In Belgium, the international backlash to De Morgen’s attempt at satire has prompted soul-searching.

By: New York Times | Paris |
April 1, 2014 2:12:38 am


The satirical images of President Barack Obama and wife Michelle, digitally altered to look like apes, have vanished from the website of a Belgian newspaper, which published them days before the president’s visit to Brussels last week.

But Yves Desmet, editor-in-chief of De Morgen, the left-leaning Flemish daily that published the photos, has offered new apologies, the latest in a series of expressions of regret in print and on television, on Twitter and Facebook, acknowledging that the images had crossed the boundaries between humour and racism.

“There are some things too touchy to joke about,” Desmet said in a telephone interview. “We have apologised a hundred times. What more can we do? We screwed up.”

“It’s rather ironic,” he added, “that this has happened to a newspaper that has the strongest anti-racist image of Belgium.”

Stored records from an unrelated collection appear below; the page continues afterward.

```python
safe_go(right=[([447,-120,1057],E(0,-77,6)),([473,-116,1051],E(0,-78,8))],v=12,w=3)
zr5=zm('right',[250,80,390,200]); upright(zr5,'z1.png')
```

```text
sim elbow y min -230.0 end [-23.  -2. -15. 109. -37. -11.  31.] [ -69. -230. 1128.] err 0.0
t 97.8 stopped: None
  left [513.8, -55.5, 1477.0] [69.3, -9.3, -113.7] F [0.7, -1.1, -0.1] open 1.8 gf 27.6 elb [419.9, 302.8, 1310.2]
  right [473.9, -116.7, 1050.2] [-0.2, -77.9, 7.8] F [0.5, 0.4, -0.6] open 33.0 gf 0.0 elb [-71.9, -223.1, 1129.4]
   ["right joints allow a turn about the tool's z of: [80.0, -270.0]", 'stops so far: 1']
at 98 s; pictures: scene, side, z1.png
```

White House officials in Belgium, where Obama met with NATO leaders as part of his European visit, declined to comment. But the episode is a reminder of how often in Europe images and coded symbols of apes seep into rough political discourse about black politicians, not only in Belgium but also recently in France and Italy.

In the Belgian case, the pictures were part of a feature, labeled a satire, that imagined that the doctored photographs had been sent by the Russian president, Vladimir V Putin. There was also a second photograph characterising Obama as a drug dealer.

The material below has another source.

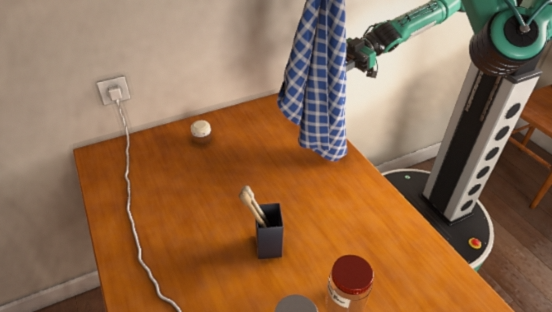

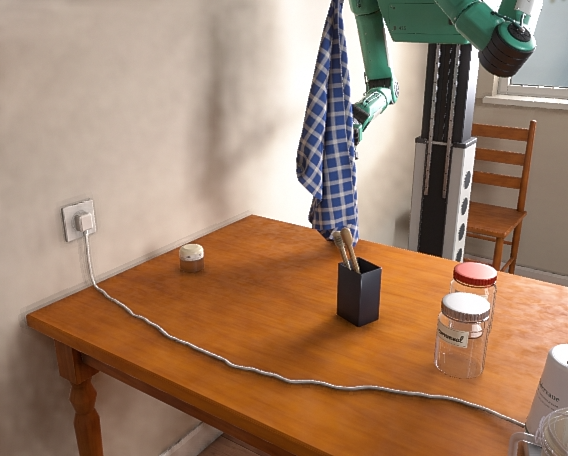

“What’s happening is the normalisation of hate,” said Shannon Pfohman, deputy director for policy in Brussels at the European Network Against Racism. “It seems that people no longer feel shocked by it anymore, and I attribute it to the anonymity of the Internet and social networks.”

A newspaper in Montpellier, France, reported recently that a municipal election candidate in southern France had shared a photograph of a baby gorilla on her Facebook page this month. The image was clearly intended to represent the French justice minister, Christiane Taubira, who is black and is entangled in a political tussle about whether she authorised telephone wiretaps of the former president, Nicolas Sarkozy. Above the photo were the words, “I am a minister and I am a fat liar. I am, I am….”

The candidate, Lina Delnott, a member of Sarkozy’s centre-right party, the Union for a Popular Movement, was later reproached by the mayor of La Grande-Motte, where she was seeking election, and the photo was quickly deleted. She was nonetheless elected to the City Council.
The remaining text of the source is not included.